Written by Sam Bradley    Tuesday, 06 December 2011 00:00   
Show of Strength
News

THOUSANDS OF Edinburgh’s public sector workers joined together to march in protest on Wednesday, in a procession that filled the length of the Royal Mile. Demonstrating against government proposals to change the pension system of public sector workers, the action coincided with public sector strikes and marches across the country.

Between 1.3 and two million union members took part in the walkouts, and the Edinburgh protests involved between 7,500 and 10,000 participants. 32 unions took part in the action.

Scottish Labour leader Iain Gray visited the protest before the main march started.

He told The Student, “Public sector workers have already made huge contributions to trying to deal with the economic crisis; they’ve seen their pay frozen for a number of years, we’ve seen tens of thousands of public sector jobs go – and to ask them to pay more for their pensions and get less is taking it too far – it’s not fair.

“The alternative is negotiated reforms to pensions, if they’re needed. The general point is that the Tory-Liberal government are cutting back on the public sector too fast and too deep and as a result – we saw this yesterday in the Autumn statement – actually, they’re making things worse by driving growth out of the economy and raising the prospect of a second recession.”

The march started from Johnston Terrace and continued down the Royal Mile, where it stopped outside the Scottish Parliament for a rally.

Rodney Bickerstaffe, former president of Unison and the UK National Pensioners Convention, spoke to the assembled demonstrators from the top of a double-decker bus.

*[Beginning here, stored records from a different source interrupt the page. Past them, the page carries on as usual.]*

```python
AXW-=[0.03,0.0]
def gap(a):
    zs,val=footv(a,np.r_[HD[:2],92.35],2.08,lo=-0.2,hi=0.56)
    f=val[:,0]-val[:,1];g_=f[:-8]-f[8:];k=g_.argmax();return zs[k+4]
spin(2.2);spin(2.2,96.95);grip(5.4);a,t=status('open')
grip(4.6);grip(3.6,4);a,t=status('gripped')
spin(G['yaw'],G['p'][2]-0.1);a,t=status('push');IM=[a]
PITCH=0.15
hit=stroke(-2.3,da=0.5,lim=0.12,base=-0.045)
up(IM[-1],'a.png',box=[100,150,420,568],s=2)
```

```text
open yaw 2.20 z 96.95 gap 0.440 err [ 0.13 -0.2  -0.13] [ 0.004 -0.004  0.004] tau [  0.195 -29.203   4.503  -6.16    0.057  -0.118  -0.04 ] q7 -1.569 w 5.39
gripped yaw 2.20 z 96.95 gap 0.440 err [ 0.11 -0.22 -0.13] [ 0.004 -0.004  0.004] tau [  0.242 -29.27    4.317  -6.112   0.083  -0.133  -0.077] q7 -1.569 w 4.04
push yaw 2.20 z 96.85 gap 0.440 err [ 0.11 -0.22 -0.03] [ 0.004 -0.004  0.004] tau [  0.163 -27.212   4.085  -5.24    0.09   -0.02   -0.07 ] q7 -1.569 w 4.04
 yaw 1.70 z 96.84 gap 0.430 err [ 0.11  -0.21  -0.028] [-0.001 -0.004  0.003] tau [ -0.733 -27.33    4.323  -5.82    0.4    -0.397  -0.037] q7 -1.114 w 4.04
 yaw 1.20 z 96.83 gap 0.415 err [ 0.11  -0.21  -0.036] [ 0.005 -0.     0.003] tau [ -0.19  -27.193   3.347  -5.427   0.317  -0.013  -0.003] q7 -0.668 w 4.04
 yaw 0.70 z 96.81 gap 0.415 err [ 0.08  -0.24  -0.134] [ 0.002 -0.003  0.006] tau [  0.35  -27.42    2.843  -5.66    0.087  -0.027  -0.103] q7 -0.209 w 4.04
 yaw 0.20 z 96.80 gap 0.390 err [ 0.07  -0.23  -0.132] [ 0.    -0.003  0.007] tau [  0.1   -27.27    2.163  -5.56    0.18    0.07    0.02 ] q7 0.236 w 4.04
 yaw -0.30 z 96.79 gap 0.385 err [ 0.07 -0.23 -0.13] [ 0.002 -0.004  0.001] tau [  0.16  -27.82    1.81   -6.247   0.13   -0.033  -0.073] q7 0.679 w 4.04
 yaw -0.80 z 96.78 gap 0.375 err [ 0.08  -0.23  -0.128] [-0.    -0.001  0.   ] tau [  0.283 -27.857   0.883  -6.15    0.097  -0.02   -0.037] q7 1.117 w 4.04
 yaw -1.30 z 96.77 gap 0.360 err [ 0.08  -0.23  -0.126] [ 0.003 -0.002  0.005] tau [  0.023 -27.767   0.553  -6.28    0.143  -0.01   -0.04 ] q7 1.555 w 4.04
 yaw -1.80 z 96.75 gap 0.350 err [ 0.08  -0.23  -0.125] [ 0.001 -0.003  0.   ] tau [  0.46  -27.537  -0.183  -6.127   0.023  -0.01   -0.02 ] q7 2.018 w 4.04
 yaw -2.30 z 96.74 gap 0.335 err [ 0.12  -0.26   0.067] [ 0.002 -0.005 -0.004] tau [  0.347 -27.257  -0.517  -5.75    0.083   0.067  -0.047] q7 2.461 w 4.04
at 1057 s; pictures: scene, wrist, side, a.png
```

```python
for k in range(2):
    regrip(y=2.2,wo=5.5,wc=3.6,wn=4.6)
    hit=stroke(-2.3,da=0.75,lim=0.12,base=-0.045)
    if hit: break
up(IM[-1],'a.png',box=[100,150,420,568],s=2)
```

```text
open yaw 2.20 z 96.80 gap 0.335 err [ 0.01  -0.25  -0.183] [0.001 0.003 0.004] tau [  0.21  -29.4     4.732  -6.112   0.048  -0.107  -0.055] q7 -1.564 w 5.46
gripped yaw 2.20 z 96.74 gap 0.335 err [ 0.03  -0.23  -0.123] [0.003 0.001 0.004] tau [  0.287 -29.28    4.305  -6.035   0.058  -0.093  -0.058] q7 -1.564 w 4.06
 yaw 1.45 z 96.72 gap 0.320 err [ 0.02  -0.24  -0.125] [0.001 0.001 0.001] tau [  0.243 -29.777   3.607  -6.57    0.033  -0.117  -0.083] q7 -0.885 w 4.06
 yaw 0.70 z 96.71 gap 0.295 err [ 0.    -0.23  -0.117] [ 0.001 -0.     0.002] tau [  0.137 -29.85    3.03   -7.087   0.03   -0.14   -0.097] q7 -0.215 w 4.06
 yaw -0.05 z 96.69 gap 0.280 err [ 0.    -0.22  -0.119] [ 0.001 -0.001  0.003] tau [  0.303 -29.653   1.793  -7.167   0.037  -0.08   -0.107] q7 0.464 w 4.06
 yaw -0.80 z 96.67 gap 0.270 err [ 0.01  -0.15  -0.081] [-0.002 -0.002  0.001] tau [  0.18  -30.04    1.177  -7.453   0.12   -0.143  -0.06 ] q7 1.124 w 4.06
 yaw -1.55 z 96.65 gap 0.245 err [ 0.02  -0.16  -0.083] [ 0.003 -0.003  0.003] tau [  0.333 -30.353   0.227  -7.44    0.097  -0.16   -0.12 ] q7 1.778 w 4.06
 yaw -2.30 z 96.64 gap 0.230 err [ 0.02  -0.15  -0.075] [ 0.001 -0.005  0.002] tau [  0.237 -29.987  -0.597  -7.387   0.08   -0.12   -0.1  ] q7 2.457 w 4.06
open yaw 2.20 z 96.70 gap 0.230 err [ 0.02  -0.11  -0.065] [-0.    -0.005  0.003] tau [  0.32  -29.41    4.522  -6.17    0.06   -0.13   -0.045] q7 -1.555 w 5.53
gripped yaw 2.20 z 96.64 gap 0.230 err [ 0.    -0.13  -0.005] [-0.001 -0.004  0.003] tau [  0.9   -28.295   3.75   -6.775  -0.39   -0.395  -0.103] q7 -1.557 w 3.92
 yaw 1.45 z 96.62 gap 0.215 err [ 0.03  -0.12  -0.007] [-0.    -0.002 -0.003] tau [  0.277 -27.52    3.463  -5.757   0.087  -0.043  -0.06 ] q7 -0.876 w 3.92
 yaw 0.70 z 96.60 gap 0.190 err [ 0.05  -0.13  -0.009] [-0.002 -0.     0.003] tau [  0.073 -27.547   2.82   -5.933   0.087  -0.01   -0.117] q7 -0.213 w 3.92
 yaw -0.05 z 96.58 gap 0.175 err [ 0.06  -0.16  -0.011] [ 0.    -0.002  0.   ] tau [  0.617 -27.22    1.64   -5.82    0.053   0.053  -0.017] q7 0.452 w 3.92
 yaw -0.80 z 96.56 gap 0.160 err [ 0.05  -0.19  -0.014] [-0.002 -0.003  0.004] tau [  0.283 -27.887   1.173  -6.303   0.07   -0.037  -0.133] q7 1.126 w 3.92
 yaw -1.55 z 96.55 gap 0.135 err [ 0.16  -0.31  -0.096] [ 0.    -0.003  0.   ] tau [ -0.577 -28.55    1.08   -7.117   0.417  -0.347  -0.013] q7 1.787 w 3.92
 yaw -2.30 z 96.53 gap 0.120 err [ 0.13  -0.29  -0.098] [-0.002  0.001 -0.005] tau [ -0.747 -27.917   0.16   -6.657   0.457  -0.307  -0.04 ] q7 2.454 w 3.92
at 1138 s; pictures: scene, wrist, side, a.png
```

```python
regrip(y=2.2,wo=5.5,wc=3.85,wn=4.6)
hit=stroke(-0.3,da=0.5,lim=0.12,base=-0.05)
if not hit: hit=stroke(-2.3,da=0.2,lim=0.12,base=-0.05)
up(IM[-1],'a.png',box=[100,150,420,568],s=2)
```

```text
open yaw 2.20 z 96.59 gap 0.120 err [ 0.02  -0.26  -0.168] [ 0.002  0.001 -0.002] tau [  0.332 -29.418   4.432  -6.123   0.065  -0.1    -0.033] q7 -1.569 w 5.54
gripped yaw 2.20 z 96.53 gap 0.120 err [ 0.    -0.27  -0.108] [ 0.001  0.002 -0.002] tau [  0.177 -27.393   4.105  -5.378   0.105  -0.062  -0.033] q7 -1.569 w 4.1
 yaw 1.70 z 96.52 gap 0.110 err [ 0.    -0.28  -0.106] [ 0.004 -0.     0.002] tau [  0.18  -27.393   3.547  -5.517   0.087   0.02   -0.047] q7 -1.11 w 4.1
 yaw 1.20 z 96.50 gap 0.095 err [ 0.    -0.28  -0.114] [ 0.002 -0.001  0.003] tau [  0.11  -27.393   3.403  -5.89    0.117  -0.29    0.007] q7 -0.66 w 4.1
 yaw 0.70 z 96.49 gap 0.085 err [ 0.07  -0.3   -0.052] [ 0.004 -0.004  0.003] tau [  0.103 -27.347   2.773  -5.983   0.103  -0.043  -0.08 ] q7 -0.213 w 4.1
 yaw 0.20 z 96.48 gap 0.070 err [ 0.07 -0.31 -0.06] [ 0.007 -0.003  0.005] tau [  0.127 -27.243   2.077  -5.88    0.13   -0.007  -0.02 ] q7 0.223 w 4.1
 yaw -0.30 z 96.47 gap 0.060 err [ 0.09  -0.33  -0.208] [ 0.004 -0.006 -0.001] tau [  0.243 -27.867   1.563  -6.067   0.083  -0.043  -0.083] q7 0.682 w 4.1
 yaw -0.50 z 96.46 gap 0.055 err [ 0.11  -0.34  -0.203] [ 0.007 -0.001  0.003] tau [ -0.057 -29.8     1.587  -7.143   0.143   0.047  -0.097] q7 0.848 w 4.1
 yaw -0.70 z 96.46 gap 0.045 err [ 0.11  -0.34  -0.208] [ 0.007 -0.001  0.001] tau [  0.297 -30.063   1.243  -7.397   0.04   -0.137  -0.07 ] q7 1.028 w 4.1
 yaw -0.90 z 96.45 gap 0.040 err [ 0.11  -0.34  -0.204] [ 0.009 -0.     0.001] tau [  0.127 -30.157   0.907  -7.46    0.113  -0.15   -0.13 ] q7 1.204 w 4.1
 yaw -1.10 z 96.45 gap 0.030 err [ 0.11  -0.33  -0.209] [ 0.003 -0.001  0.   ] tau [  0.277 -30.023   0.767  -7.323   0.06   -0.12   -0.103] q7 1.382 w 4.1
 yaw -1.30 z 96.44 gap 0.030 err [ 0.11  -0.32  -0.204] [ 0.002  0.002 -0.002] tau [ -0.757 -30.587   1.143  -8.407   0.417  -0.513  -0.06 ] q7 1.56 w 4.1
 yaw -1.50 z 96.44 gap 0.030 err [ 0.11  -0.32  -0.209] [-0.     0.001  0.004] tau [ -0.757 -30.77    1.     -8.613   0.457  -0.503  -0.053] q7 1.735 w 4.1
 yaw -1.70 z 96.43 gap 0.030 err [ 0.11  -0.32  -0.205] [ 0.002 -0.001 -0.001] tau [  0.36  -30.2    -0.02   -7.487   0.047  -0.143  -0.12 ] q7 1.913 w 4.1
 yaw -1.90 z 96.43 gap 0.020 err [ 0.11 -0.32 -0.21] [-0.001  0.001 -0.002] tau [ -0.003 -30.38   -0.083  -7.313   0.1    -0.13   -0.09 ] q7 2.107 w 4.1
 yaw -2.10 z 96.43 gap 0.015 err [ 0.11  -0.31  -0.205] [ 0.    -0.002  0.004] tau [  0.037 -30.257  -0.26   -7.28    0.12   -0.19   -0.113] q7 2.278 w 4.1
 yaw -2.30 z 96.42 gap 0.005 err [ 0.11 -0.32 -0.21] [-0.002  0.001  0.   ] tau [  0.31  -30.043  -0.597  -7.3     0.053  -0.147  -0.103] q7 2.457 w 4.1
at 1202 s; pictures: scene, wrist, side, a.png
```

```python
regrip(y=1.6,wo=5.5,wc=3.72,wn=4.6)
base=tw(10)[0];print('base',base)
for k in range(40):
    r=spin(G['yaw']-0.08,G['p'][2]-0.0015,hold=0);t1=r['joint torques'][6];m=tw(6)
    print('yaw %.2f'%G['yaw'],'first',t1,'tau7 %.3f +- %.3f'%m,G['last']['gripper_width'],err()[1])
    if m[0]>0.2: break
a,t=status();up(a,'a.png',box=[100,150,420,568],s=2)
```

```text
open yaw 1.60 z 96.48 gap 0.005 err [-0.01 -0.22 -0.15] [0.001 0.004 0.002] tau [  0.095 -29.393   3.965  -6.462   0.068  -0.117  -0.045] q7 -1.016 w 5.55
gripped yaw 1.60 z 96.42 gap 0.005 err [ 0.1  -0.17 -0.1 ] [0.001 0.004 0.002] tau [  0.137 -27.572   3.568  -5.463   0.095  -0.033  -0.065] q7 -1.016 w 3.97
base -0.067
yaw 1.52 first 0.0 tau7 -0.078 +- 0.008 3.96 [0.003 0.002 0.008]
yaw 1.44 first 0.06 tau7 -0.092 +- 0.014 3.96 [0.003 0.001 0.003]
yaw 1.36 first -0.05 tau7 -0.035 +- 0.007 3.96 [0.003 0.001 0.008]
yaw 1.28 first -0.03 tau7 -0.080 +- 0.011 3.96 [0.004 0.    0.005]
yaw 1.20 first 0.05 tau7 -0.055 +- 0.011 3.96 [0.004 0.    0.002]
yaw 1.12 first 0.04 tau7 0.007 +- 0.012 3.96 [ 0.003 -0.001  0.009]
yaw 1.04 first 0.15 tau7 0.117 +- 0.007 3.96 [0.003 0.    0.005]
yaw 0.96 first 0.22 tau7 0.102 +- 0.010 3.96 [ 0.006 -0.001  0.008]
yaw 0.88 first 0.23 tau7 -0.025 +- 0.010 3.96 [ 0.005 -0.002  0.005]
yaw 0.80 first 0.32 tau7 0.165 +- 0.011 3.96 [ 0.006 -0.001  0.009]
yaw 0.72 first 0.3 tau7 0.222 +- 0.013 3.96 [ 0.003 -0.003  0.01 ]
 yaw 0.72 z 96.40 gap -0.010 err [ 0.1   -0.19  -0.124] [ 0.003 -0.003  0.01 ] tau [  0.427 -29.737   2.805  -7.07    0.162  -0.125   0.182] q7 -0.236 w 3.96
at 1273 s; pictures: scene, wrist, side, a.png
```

Slamming the government’s plans, he said, “it’s hurting, it’s hurting already, and it’s going to get much worse. I don’t know about you, but I’m angry.

“If they think you’ll go home, that this is a one-off, then they’ll stamp on you. If they think you’re a fool, they’ll stamp on you.

They say we’re greedy – well who was it out in the cold and the fog a few weeks ago, picking up the wreckage and the bits of flesh off the motorway? They say we’re not caring – but they wouldn’t know caring if it sat on them.

They say we’re not patriotic – but what about the bankers who threatened to leave the country if their taxes went up?

“They say we’re all in this together. Well we have a phrase in South Yorkshire – ‘all in this my posterior’. This may not be Tahrir Square in Cairo, but that doesn’t mean it’s not important.

"If you don’t stand up to bullies, they’ll walk all over you.”

Union representatives from the Universities and Colleges Union, Trade Union Congress, Prospect and Education Institute Scotland (EIS) and Unison gave speeches to the crowd. The President of the EIS, Alan Munro, said “I am proud to march alongside my union colleagues today in Edinburgh … to hear the privileged say that our pension system is unsustainable is sickening; we work hard with the guarantee of a pension at the end of our service. We are fighting for dignity and comfort in retirement.”